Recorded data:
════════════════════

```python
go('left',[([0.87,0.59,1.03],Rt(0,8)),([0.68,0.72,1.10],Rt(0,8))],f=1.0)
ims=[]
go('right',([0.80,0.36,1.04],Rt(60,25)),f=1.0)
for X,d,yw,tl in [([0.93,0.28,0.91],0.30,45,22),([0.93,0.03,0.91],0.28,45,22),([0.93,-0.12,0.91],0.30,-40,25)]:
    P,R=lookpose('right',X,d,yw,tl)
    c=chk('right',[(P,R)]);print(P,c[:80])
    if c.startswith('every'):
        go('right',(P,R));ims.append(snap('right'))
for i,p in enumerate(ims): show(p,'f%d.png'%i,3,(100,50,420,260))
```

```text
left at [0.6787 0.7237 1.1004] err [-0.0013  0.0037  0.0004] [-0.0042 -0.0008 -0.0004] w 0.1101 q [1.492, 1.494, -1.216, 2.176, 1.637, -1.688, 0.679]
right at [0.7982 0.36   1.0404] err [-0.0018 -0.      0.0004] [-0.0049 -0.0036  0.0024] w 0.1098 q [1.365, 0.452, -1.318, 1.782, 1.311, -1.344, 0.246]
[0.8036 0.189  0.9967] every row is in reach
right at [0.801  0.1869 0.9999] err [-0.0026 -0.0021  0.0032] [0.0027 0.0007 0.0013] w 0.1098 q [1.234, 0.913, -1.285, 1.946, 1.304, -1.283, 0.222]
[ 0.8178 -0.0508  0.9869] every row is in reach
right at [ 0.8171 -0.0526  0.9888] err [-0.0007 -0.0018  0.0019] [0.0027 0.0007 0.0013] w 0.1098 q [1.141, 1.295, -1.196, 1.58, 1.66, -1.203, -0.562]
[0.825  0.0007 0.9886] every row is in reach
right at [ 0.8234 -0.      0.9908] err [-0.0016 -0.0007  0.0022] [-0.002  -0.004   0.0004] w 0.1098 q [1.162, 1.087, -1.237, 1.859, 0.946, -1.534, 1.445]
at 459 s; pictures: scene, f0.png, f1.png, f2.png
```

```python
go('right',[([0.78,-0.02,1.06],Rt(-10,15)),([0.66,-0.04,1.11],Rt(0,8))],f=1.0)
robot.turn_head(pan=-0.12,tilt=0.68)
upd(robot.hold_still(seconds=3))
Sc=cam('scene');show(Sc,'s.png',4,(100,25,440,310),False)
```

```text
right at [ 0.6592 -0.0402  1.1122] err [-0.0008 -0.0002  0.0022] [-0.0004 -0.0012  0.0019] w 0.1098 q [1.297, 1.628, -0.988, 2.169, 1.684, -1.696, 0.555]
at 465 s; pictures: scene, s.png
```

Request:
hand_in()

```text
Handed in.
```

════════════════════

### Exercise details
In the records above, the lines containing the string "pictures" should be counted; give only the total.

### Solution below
2